Counterterrorism experts have long feared Somalia is a haven for the terror network, and the U.S. State Department considers al-Shabab a terrorist group with links to al-Qaida — which al-Shabab denies.
The United States, which in the past has launched air strikes targeting suspected al-Qaida members in Somalia, accuses al-Shabab of harboring terrorists who allegedly blew up U.S. embassies in Kenya and Tanzania in 1998.
A surge in violence in May, which diplomats said was a major push by the insurgents to force the government out of its Mogadishu strongholds, killed nearly 200 civilians. Nearly 126,000 people have fled their homes since May 7, according to the U.N. refugee agency. The violence in May went on for about two weeks, but despite reduced fighting, Mogadishu residents continue to flee their homes in anticipation of more conflict.

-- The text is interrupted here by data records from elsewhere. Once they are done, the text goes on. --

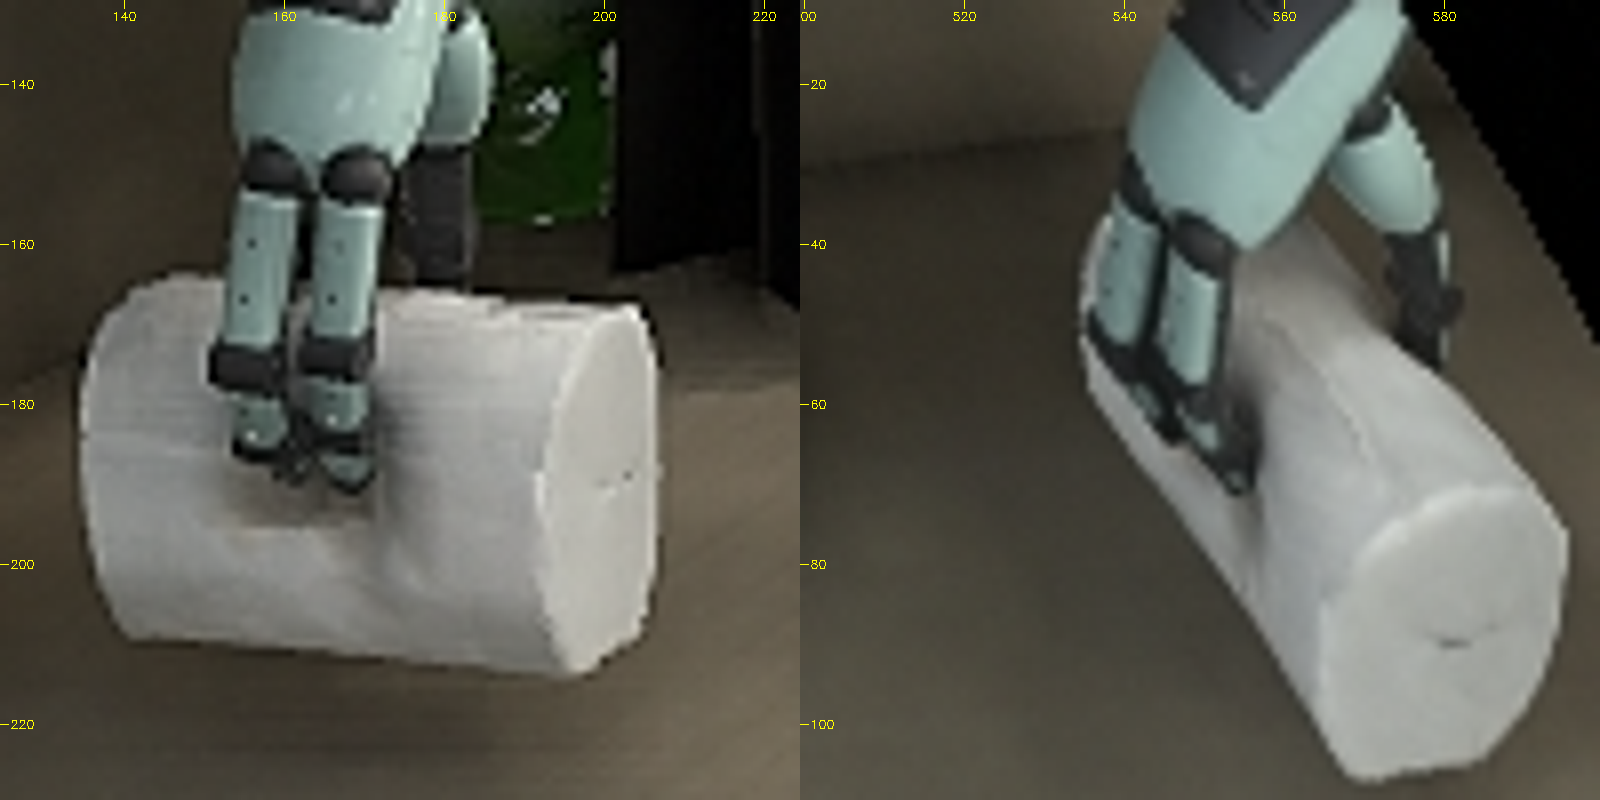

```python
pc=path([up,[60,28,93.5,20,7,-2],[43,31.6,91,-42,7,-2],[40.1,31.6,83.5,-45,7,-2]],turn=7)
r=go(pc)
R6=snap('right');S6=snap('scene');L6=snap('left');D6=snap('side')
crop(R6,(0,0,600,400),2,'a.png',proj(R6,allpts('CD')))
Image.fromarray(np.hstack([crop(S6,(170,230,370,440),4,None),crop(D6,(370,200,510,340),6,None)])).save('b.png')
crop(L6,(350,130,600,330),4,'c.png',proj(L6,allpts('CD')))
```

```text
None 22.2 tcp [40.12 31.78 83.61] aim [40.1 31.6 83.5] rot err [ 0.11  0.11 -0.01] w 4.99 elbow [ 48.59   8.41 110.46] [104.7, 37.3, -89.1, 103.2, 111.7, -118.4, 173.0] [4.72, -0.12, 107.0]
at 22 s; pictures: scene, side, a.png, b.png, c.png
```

Two years ago, Ethiopia deployed troops to support Somalia’s fragile, Western-backed government, but they were widely unpopular and were finally withdrawn in January after the election President Sheik Sharif Sheik Ahmed.
Last month Ethiopia sent in troops to the border regions of Somalia.
Djibouti, Ethiopia and Kenya are members of the Intergovernmental Authority Development, a regional group that has led past peace talks on Somalia and last month imposed a sea and air blockade to stop supplies reaching the Islamic insurgents there. It is not clear whether the blockade is effective.
Somalia has not had an effective government since 1991, when warlords overthrew longtime dictator Mohamed Siad Barre and plunged the country into anarchy and chaos. The lawlessness also has allowed Somali pirates to flourish, making the nation the world’s worst piracy hotspot.